Analytic and tabulated proton/neutron density utilities.

class jitr.utils.density.DensityTable(A, Z, model, symbol, dr, radial_grid, proton_density_grid, neutron_density_grid)[source]

Bases: object

Tabulated proton and neutron densities for a single nuclide.

Parameters:
A: int
Z: int
model: str
symbol: str
dr: float
radial_grid: ndarray[tuple[Any, ...], dtype[float64]]
proton_density_grid: ndarray[tuple[Any, ...], dtype[float64]]
neutron_density_grid: ndarray[tuple[Any, ...], dtype[float64]]
property N: int

Return the neutron number.

densities(r)[source]

Return proton and neutron densities on the requested radial grid.

Parameters:

r (float | TypeAliasType) – Radial coordinate or coordinates in fm.

Return type:

tuple[ndarray[tuple[Any, ...], dtype[double]], ndarray[tuple[Any, ...], dtype[double]]]

Returns:

Tuple of proton and neutron density arrays.

proton_density(r)[source]

Return the proton density on the requested radial grid.

Parameters:

r (float | TypeAliasType) – Radial coordinate or coordinates in fm.

Return type:

ndarray[tuple[Any, ...], dtype[double]]

Returns:

Proton density values sampled at r.

neutron_density(r)[source]

Return the neutron density on the requested radial grid.

Parameters:

r (float | TypeAliasType) – Radial coordinate or coordinates in fm.

Return type:

ndarray[tuple[Any, ...], dtype[double]]

Returns:

Neutron density values sampled at r.

matter_density(r)[source]

Return the total matter density on the requested radial grid.

Parameters:

r (float | TypeAliasType) – Radial coordinate or coordinates in fm.

Return type:

ndarray[tuple[Any, ...], dtype[double]]

Returns:

Matter density values sampled at r.

class jitr.utils.density.TwoParameterFermiDensity(R, a, rho0=None, N=None)[source]

Bases: object

Callable two-parameter Fermi density profile.

Parameters:
  • R (float) – Half-density radius in fm.

  • a (float) – Surface diffuseness in fm.

  • rho0 (float | None) – Central density normalization. Mutually exclusive with N.

  • N (float | None) – Integrated particle number.

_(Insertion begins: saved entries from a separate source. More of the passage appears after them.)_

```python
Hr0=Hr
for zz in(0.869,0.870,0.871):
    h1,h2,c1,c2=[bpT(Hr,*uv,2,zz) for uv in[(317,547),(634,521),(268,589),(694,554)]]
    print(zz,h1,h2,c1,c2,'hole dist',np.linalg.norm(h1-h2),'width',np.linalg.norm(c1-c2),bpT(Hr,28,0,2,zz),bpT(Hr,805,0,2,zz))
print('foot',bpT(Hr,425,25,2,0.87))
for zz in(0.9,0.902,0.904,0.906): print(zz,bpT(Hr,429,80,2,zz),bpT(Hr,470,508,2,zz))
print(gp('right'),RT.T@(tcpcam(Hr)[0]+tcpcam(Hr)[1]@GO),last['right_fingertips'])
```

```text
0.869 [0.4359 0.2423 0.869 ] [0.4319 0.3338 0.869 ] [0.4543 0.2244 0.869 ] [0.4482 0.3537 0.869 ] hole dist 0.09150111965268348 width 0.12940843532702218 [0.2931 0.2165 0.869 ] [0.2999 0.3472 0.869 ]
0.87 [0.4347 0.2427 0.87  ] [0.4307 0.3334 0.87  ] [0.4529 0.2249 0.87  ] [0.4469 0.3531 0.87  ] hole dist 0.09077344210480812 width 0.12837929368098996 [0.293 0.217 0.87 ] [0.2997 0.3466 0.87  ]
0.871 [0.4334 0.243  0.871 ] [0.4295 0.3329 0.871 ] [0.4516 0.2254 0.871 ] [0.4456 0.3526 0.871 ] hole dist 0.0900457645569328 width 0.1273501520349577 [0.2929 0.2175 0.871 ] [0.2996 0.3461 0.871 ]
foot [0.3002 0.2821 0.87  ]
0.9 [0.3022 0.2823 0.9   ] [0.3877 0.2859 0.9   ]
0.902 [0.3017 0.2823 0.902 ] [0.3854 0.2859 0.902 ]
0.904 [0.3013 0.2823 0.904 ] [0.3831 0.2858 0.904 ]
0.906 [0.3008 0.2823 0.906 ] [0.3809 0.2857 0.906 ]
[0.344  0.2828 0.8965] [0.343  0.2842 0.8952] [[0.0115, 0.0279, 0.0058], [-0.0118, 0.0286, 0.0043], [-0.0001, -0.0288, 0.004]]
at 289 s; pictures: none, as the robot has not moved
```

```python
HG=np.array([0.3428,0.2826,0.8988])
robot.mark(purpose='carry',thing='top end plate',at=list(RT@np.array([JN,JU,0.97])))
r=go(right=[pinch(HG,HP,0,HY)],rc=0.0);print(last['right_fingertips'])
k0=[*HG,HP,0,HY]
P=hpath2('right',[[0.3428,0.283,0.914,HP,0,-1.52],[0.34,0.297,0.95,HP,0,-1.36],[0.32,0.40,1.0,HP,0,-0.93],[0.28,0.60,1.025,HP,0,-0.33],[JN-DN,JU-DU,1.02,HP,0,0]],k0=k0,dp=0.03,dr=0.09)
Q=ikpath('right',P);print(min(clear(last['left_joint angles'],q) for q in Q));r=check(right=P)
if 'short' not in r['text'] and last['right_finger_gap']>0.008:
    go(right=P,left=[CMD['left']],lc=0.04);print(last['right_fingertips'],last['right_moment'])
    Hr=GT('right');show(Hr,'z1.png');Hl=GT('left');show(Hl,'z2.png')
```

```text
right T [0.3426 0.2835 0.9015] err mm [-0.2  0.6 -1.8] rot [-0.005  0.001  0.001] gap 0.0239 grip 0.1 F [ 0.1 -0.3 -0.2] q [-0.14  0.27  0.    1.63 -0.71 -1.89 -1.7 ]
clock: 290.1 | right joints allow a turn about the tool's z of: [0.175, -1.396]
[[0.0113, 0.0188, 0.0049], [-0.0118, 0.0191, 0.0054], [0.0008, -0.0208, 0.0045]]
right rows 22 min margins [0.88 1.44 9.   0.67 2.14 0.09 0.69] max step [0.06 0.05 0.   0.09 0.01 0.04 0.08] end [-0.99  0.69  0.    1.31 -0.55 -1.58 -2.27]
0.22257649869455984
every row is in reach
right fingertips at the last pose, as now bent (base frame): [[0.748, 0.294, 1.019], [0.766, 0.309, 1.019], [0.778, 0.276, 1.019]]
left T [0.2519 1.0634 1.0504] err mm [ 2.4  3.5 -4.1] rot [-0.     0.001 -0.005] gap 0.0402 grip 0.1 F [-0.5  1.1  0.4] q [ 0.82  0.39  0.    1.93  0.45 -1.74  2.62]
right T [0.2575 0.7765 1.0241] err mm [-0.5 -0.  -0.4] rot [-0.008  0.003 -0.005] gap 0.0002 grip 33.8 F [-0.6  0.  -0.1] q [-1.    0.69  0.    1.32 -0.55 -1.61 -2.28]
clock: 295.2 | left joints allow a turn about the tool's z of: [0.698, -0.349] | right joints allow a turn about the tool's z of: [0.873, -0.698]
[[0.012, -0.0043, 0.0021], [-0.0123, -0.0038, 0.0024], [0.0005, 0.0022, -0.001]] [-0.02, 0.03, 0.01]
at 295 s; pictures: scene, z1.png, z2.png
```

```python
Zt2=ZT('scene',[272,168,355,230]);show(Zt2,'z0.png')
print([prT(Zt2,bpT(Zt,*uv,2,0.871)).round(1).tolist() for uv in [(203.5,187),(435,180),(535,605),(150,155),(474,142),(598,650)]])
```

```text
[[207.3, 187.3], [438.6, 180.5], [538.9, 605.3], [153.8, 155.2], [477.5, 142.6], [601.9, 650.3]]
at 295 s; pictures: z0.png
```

Mutually exclusive with rho0.

Raises:

ValueError – If neither rho0 nor N is provided.

R: float
a: float
rho0: float | None = None
N: float | None = None
jitr.utils.density.densities(A, Z, r, model='d1m')[source]

Return proton and neutron densities on the requested radial grid.

Parameters:
  • A (int) – Atomic mass number.

  • Z (int) – Atomic number.

  • r (float | TypeAliasType) – Radial coordinate or coordinates in fm.

  • model (str) – Density-model identifier.

Return type:

tuple[ndarray[tuple[Any, ...], dtype[double]], ndarray[tuple[Any, ...], dtype[double]]]

Returns:

Tuple of proton and neutron density arrays.

jitr.utils.density.density_from_array(r_array, rho_array, clip_negative=True)[source]

Wrap a tabulated radial density as a callable interpolator.

Parameters:
  • r_array (float | TypeAliasType) – Strictly increasing tabulated radii in fm.

  • rho_array (float | TypeAliasType) – Density values sampled on r_array.

  • clip_negative (bool) – Whether to clip interpolated negative values to zero.

Return type:

Callable[[float | TypeAliasType], ndarray[tuple[Any, ...], dtype[double]]]

Returns:

A callable density interpolator that returns zero outside the tabulated range and exposes r_max as the maximum tabulated radius.

Raises:

ValueError – If the tabulated arrays have different shapes or the radial grid is not strictly increasing.

jitr.utils.density.density_models()[source]

Return the list of available density models.

Return type:

list[str]

jitr.utils.density.density_table(A, Z, model='d1m')[source]

Return the tabulated density table for a nuclide.

Parameters:
  • A (int) – Atomic mass number.

  • Z (int) – Atomic number.

  • model (str) – Density-model identifier.

Return type:

DensityTable

Returns:

The packaged density table for (A, Z).

Raises:

KeyError – If no table exists for the requested nuclide/model.

jitr.utils.density.density_targets(model='d1m', Z=None)[source]

Return the available nuclides for a density model.

Parameters:
  • model (str) – Density-model identifier.

  • Z (int | None) – Optional atomic-number filter.

Return type:

list[tuple[int, int]]

Returns:

Sorted (A, Z) target tuples available for model.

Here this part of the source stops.